Conventional power side-channel attacks rely on complete power traces, extensive preprocessing, and external synchronization—limiting practicality and accessibility. Method: This work introduces a novel physical side-channel attack leveraging transient power spikes induced by kernel-level sleep-triggered context switches. It uniquely exploits residual power characteristics from preceding program execution to construct a lightweight side-channel source. Crucially, the attack infers execution states from a single peak amplitude measurement, eliminating the need for trace alignment or signal filtering. Contribution/Results: By modeling the correlation among context switching, residual power, and cryptographic operations, the method successfully recovers secret keys from AES and SIKE implementations on the BCM2711 platform. This significantly lowers the barrier to entry for physical side-channel attacks and expands the attack surface to the operating system level—demonstrating, for the first time, that context-switch transients constitute a viable, low-overhead side channel.

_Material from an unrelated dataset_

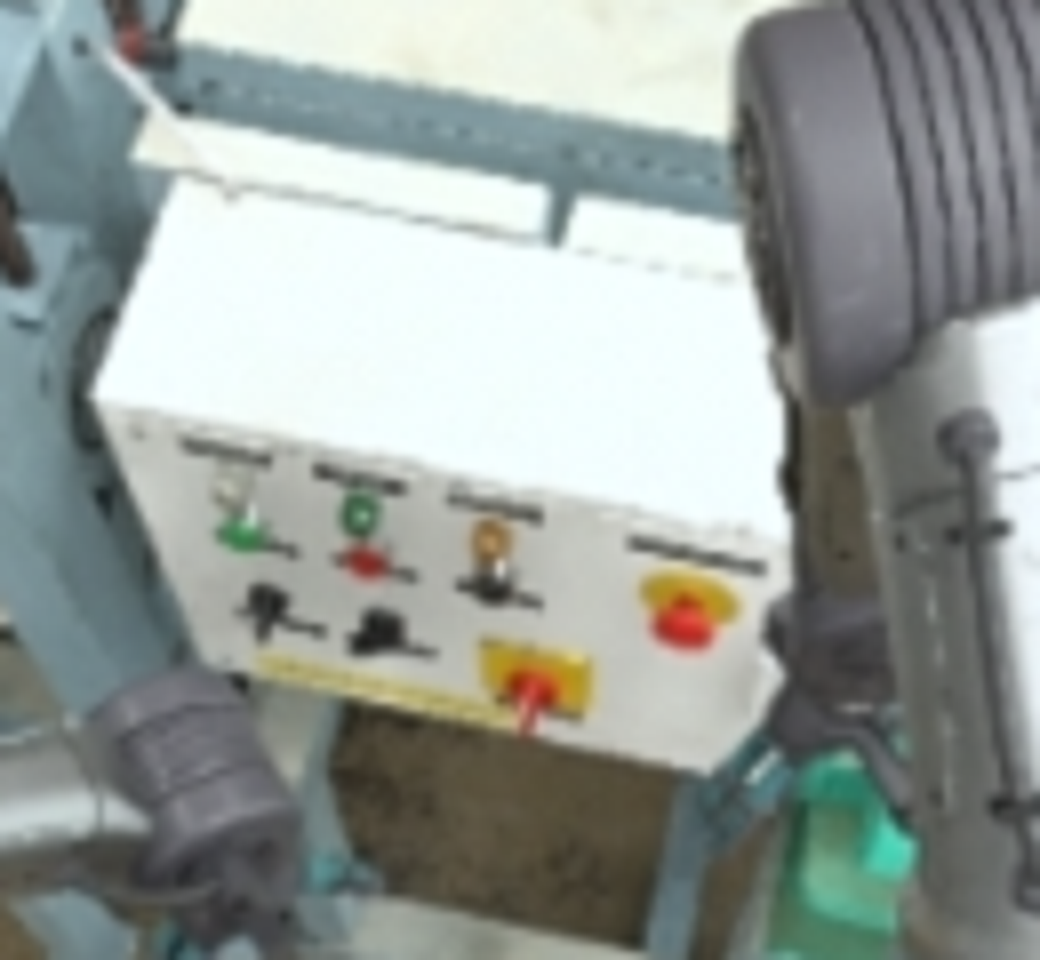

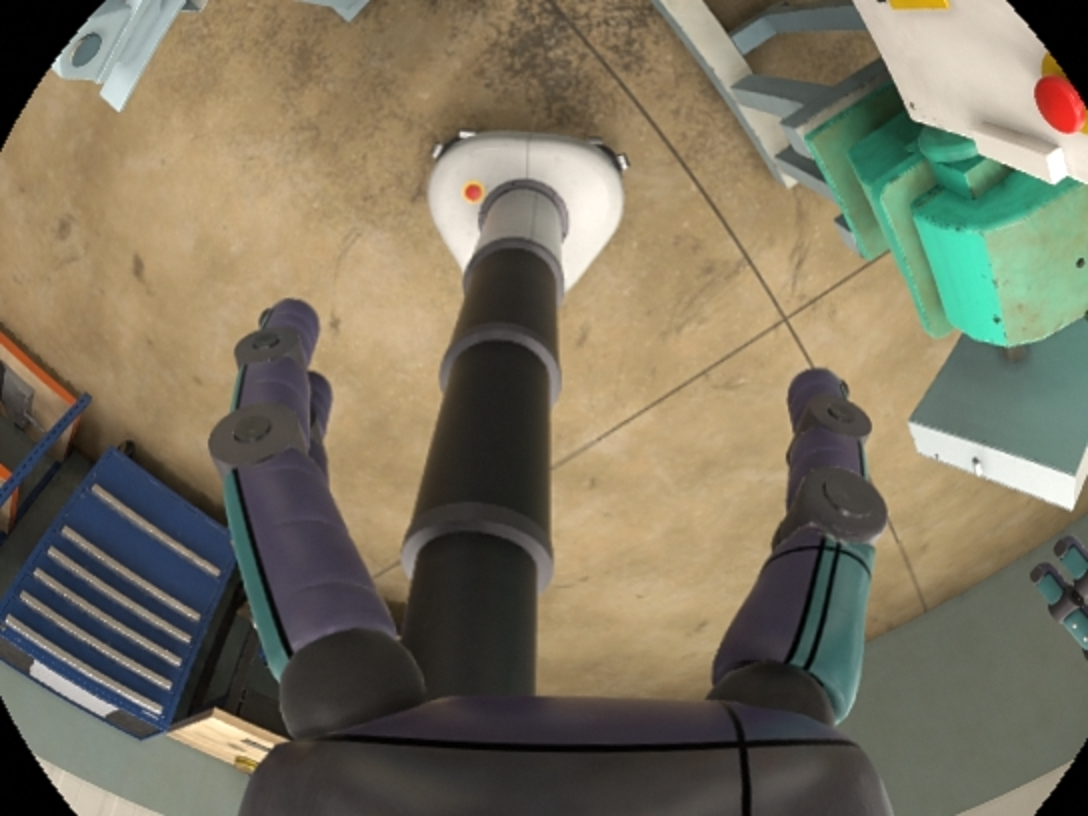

Context switching is utilized by operating systems to change the execution context between application programs. It involves saving and restoring the states of multiple registers and performing a pipeline flush to remove any pre-fetched instructions, leading to a higher instantaneous power consumption compared to typical program execution. In this paper, we introduce a physical power side-channel leakage source that exploits the power spike observed during a context switch, triggered by the inbuilt sleep function of the system kernel. We observed that this power spike directly correlates with both the power consumption during context switching and the residual power consumption of the previously executed program. Notably, the persistence of residual power signatures from previous workloads extends the scope of this side-channel beyond extracting the data in registers during the context switch. Unlike traditional approaches that require analyzing full power traces, applying complex preprocessing, or relying on external synchronization triggers, this novel technique leverages only the amplitude of a single power spike, significantly simplifying the attack. We developed a power model to illustrate the feasibility of mounting end-to-end side-channel attacks using the sleep-induced power spikes. Experimental evaluation demonstrates that our framework can successfully perform cryptographic key recovery for both AES and SIKE implementations on Broadcom BCM2711.